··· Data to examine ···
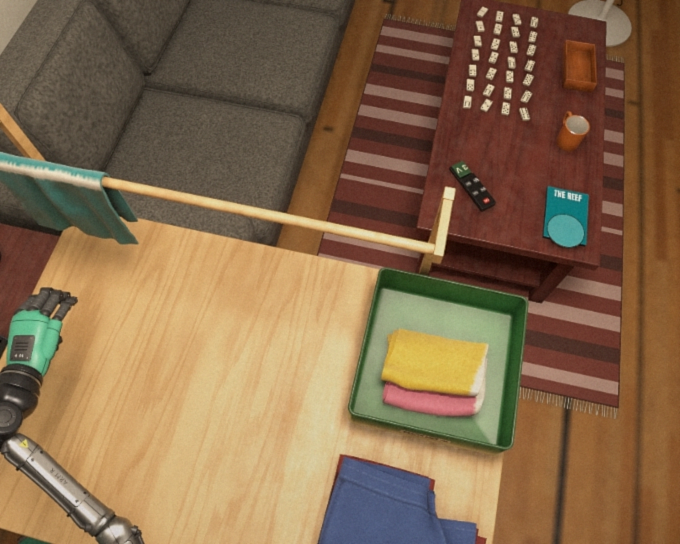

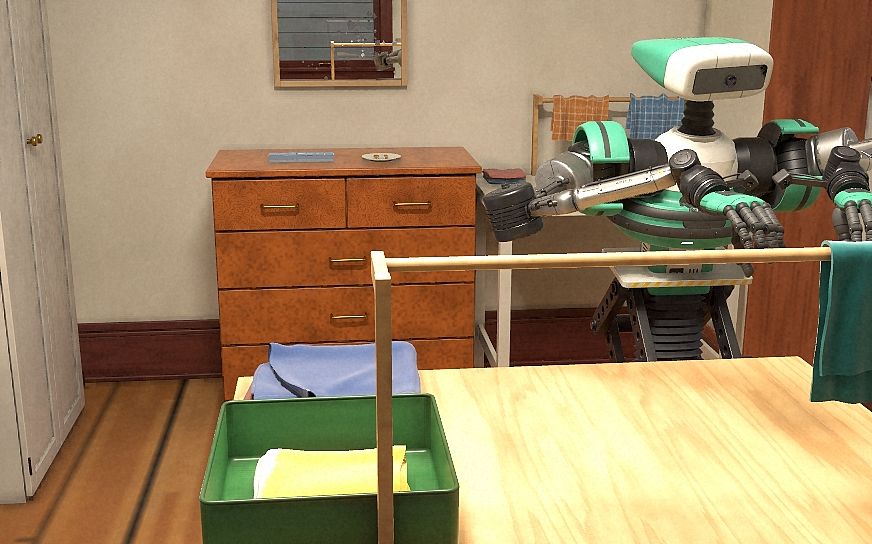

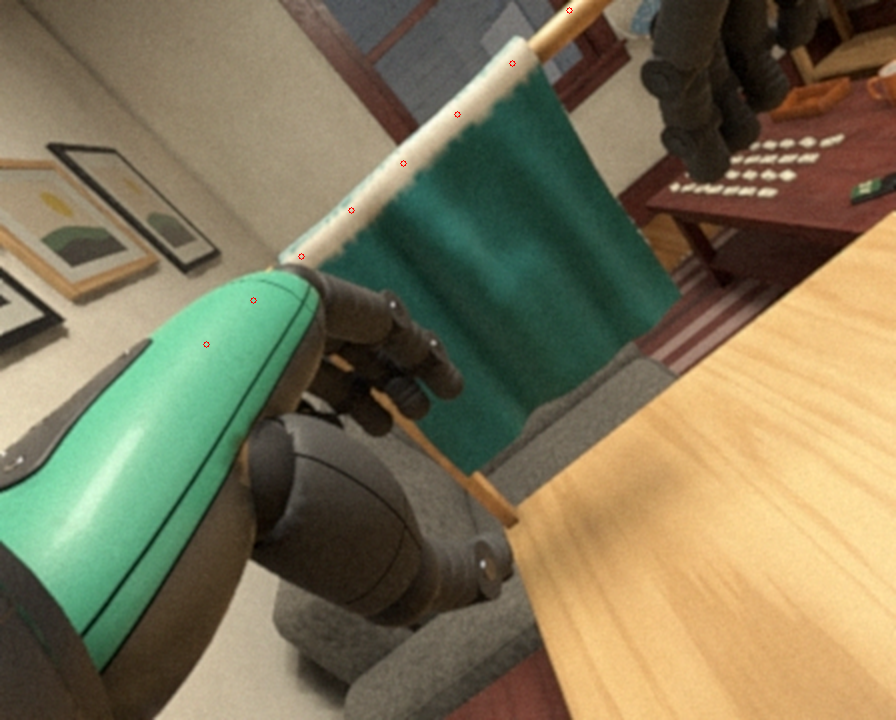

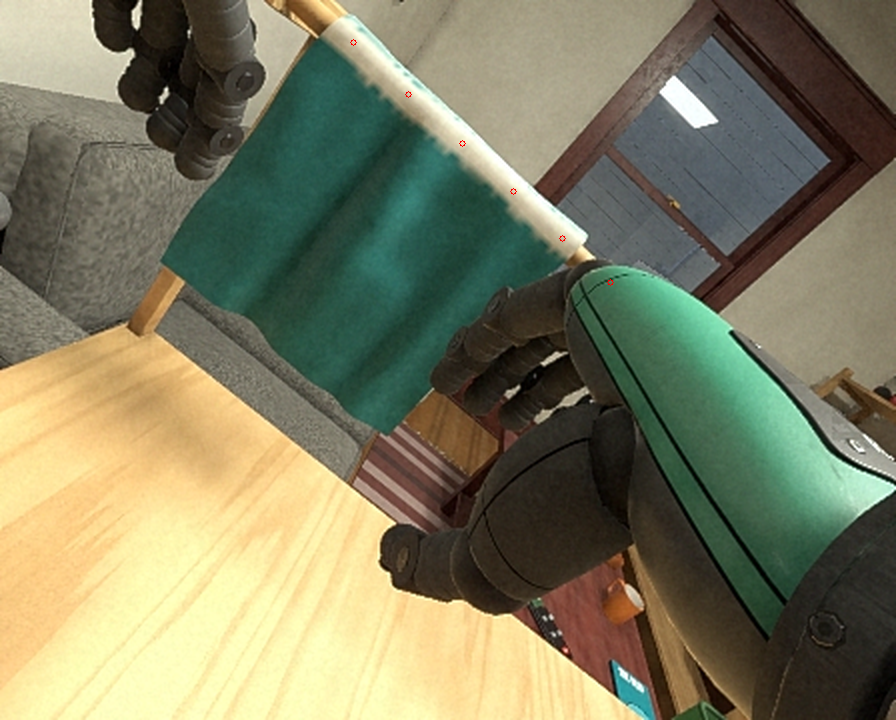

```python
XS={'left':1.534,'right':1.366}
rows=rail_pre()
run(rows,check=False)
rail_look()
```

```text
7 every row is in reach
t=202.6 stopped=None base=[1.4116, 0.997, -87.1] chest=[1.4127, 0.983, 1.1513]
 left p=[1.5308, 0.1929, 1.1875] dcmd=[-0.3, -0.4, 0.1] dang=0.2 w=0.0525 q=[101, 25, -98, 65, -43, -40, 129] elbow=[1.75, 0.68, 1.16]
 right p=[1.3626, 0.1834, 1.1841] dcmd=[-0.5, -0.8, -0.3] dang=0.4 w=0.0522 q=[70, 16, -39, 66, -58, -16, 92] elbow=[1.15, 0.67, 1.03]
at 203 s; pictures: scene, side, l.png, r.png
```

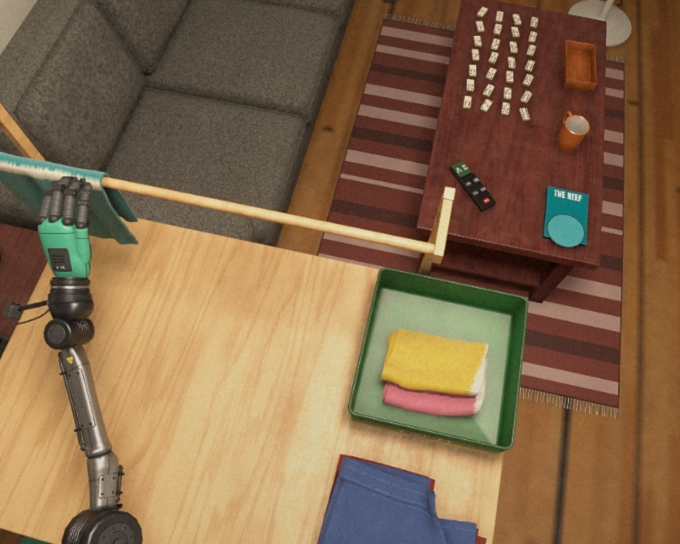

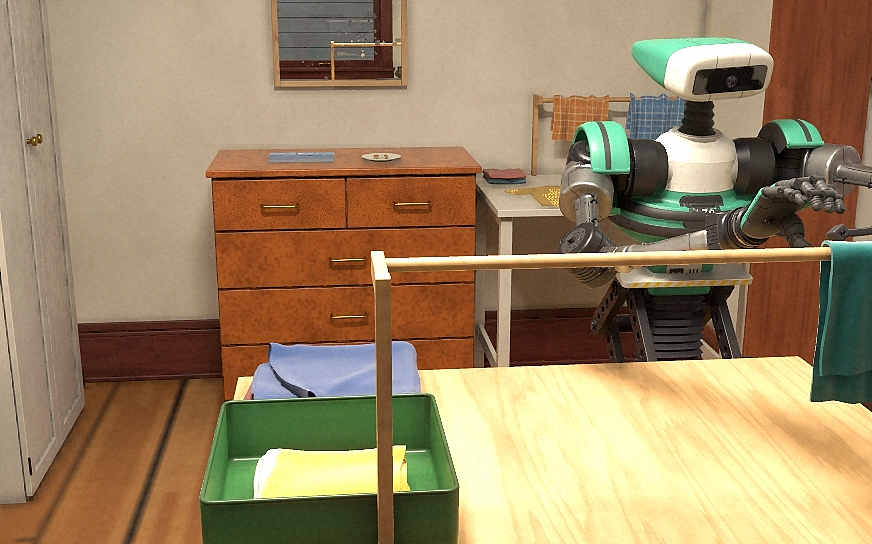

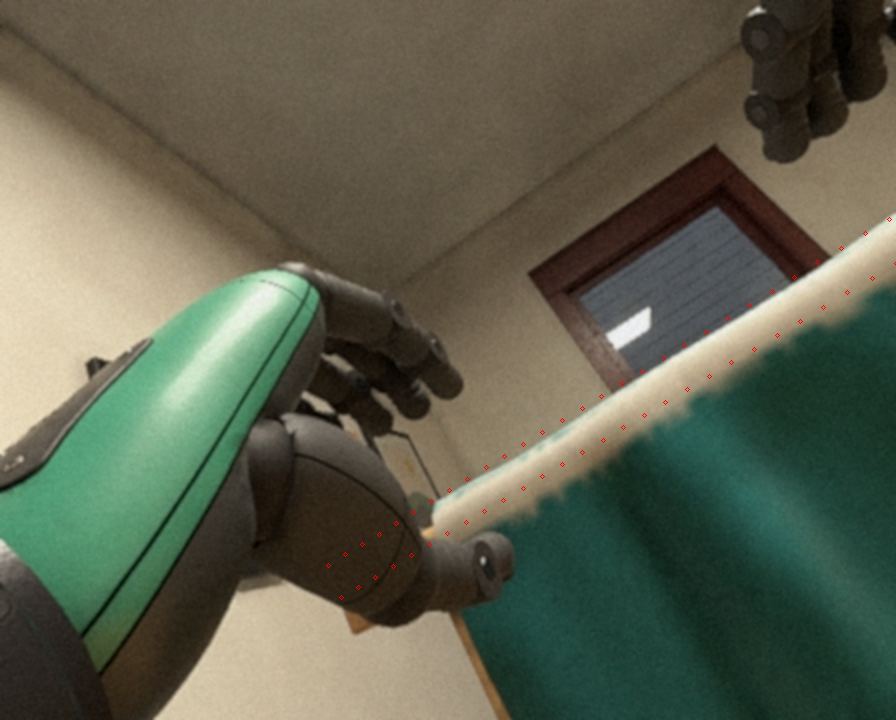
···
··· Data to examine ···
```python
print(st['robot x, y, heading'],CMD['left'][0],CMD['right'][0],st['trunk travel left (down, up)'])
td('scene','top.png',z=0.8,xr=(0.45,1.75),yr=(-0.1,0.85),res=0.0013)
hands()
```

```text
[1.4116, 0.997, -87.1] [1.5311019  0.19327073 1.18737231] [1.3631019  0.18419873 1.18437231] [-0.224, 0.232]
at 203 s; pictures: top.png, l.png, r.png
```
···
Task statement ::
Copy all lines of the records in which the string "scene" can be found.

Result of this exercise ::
at 203 s; pictures: scene, side, l.png, r.png
td('scene','top.png',z=0.8,xr=(0.45,1.75),yr=(-0.1,0.85),res=0.0013)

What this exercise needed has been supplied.